As sustainability has become increasingly fashionable, safety and occupational health have become more marginalized, drifting to the periphery of decision makers’ mindsets. Professionals desperately need to break out of the technocratic management model8 we have been using for the past 30+ years. If we are going to force our work into some “sustainability model,” we need to promote our work in a systemic fashion that is integrated with the business’ value chain. We need to understand and advance the true cost avoidance for reducing risks and preventing accidents, injuries and illnesses. No organization’s sustainability goals will ever be achieved, or even make any difference, if we fail to embed the value of S, H & IH to sustain a safe and healthy workforce that actually comes to work every day to produce products and services customers can safely use and value.



References

1 Global Reporting Initiative.

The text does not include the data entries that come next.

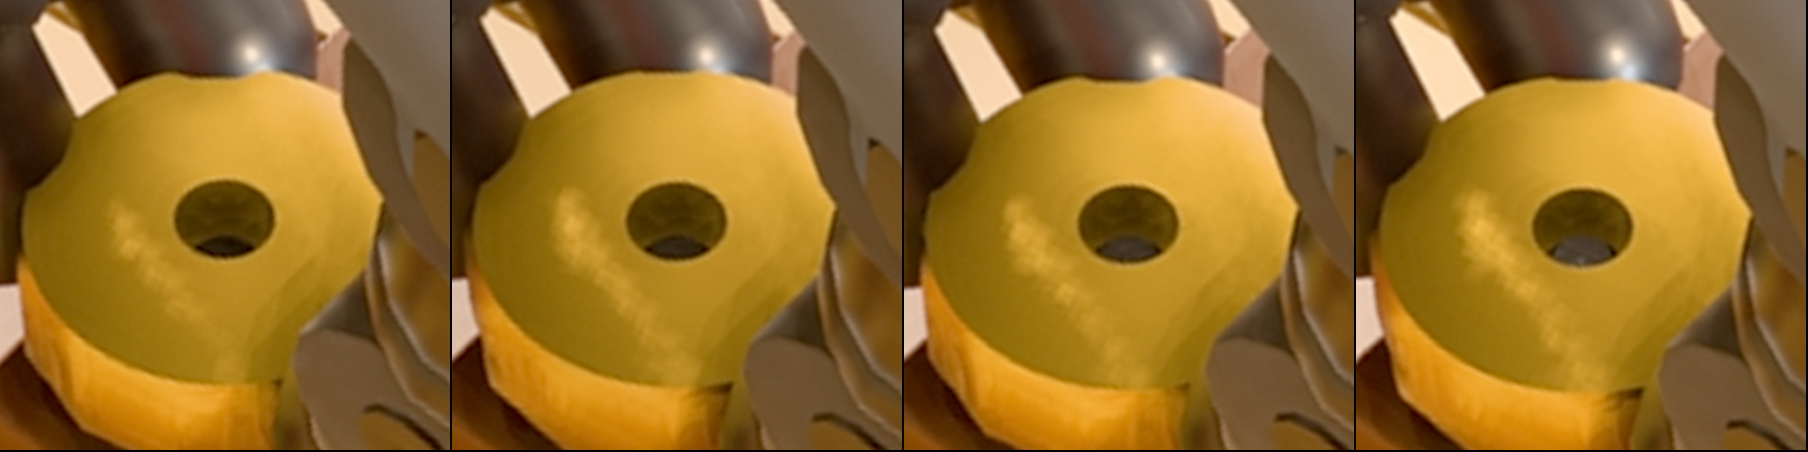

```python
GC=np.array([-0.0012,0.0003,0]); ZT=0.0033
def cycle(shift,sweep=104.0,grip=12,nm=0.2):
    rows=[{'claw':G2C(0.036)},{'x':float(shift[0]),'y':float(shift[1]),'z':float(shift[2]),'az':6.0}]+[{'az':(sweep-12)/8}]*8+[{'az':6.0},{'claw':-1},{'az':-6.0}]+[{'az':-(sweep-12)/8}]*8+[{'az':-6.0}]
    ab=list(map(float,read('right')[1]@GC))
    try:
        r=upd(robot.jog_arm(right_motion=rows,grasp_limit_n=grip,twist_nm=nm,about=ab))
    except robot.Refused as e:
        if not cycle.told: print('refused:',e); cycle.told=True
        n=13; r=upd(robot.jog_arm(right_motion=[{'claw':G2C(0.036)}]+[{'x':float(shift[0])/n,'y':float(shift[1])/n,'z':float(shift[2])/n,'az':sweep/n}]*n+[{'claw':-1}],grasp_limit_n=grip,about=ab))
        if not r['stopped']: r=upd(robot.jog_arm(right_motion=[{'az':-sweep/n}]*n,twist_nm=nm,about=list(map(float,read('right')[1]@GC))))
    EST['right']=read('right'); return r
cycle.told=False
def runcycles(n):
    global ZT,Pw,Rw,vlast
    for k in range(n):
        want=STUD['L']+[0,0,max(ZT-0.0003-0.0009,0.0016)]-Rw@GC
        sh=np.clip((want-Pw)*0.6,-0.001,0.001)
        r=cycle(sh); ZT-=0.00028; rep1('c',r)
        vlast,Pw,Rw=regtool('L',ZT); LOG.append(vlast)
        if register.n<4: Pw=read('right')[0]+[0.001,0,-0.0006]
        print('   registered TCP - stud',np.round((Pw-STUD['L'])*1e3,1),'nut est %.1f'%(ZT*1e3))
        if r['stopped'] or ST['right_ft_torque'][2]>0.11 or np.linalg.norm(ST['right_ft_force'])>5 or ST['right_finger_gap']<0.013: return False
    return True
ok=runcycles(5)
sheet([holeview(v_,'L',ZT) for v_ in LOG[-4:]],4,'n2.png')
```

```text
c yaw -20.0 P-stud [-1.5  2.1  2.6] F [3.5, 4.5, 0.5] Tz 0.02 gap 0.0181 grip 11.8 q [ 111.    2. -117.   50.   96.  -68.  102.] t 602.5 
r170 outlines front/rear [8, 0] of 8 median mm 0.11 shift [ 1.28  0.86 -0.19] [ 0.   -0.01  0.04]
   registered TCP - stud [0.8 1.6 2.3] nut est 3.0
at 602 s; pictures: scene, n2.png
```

Sustainability Reporting Guidelines. V. 3.0. Amsterdam, The Netherlands. 2006:31.

2 The DuPont Company. 2008 Sustainability Progress Report. 2008. P. 7.

3 AIHA, ORC Worldwide and EG&G. Demonstrating the Business Value of Industrial Hygiene. May 22, 2008. At www.ihvalue.org.

4 Senge, P., B. Smith, N. Kruschwitz, J. Laur, and S. Schley. “The Necessary Revolution – How Individuals and Organizations Are Working Together to Create a Sustainable World.” New York: Doubleday. 2008.

5 Wirtenberg, J., W.G. Russell, and D. Lipsky. “The Sustainable Enterprise Fieldbook – When It All Comes Together.” New York: AMACOM Books. 2009.

6 Blackburn, W.R. “The Sustainability Handbook – The Complete Management Guide to Achieving Social, Economic and Environmental Responsibility.” Environmental Law Institute: Island Press. Washington, D.C. 2007.

7 Stubbs, W. and C. Cocklin. “Conceptualizing a ‘Sustainability Business Model’.” Organization & Environment. 21.2 (June 2008): 103-127.

8 Tombs, S. “Green For Danger? Environmental Protection and Safety Management in the UK Chemicals Industries.” Industrial & Environmental Crisis Quarterly. 8.3 (1994): 257-273.